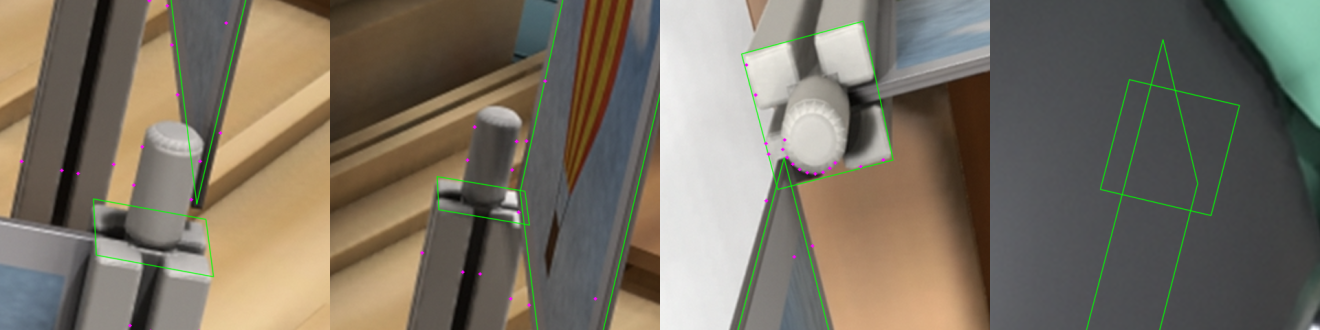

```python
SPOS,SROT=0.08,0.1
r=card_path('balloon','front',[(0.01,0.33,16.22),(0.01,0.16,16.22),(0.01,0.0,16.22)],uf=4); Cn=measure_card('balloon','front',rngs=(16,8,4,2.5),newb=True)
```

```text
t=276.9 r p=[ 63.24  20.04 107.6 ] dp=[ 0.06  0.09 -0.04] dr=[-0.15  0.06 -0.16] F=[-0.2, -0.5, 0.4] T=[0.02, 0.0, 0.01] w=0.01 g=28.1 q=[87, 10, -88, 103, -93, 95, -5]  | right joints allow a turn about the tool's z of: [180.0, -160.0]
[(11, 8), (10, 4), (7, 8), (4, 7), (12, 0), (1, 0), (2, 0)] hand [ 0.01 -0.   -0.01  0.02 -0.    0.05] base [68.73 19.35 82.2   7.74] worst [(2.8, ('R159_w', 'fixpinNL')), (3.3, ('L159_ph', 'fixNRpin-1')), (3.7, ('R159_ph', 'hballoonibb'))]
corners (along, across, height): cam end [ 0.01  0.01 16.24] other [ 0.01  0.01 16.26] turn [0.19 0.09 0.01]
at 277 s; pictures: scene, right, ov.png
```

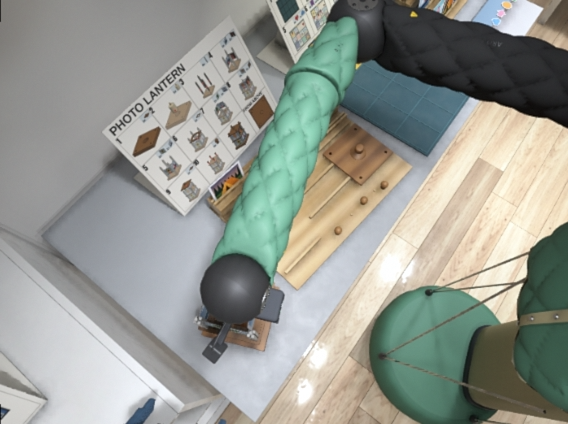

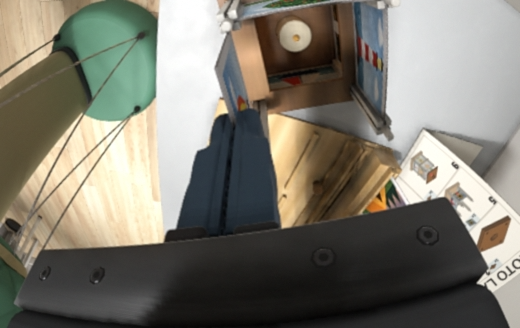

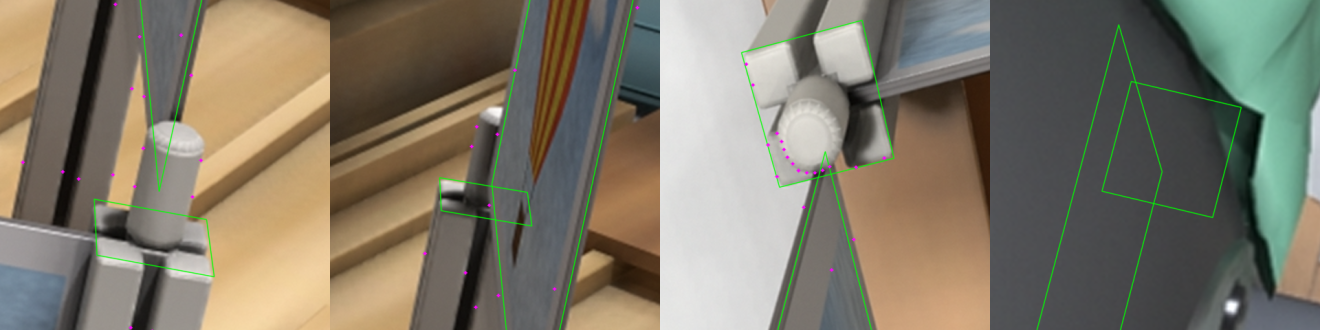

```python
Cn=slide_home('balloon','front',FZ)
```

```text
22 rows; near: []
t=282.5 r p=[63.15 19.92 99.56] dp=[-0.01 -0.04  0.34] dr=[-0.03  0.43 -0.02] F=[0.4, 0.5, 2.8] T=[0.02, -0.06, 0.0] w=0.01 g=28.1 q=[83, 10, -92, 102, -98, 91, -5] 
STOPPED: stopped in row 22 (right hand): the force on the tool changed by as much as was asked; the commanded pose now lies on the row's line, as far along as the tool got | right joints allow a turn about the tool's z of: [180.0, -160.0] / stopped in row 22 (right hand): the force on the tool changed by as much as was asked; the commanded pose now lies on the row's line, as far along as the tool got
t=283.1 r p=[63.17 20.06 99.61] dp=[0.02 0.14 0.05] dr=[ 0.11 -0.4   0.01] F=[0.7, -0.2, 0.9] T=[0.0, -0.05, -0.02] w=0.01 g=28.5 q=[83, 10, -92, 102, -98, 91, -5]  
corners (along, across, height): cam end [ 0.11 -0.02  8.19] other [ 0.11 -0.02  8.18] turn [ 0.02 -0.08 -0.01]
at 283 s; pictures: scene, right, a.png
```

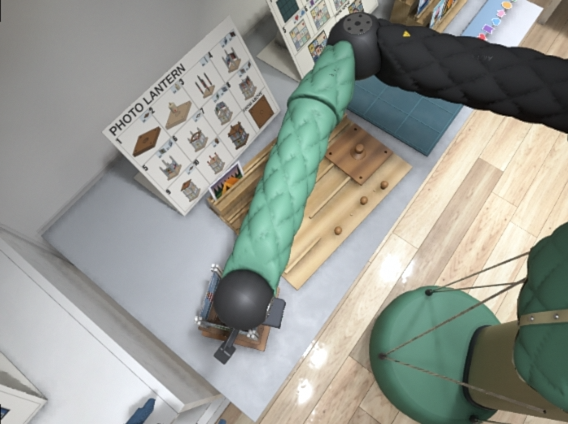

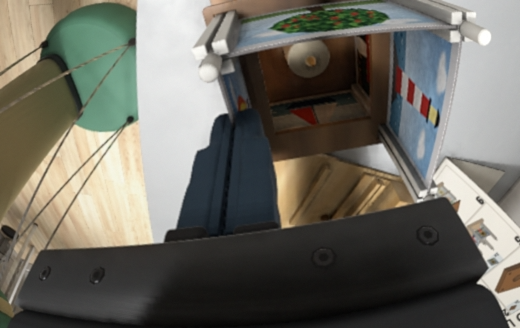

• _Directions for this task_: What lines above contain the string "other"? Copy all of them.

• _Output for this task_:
corners (along, across, height): cam end [ 0.01  0.01 16.24] other [ 0.01  0.01 16.26] turn [0.19 0.09 0.01]
corners (along, across, height): cam end [ 0.11 -0.02  8.19] other [ 0.11 -0.02  8.18] turn [ 0.02 -0.08 -0.01]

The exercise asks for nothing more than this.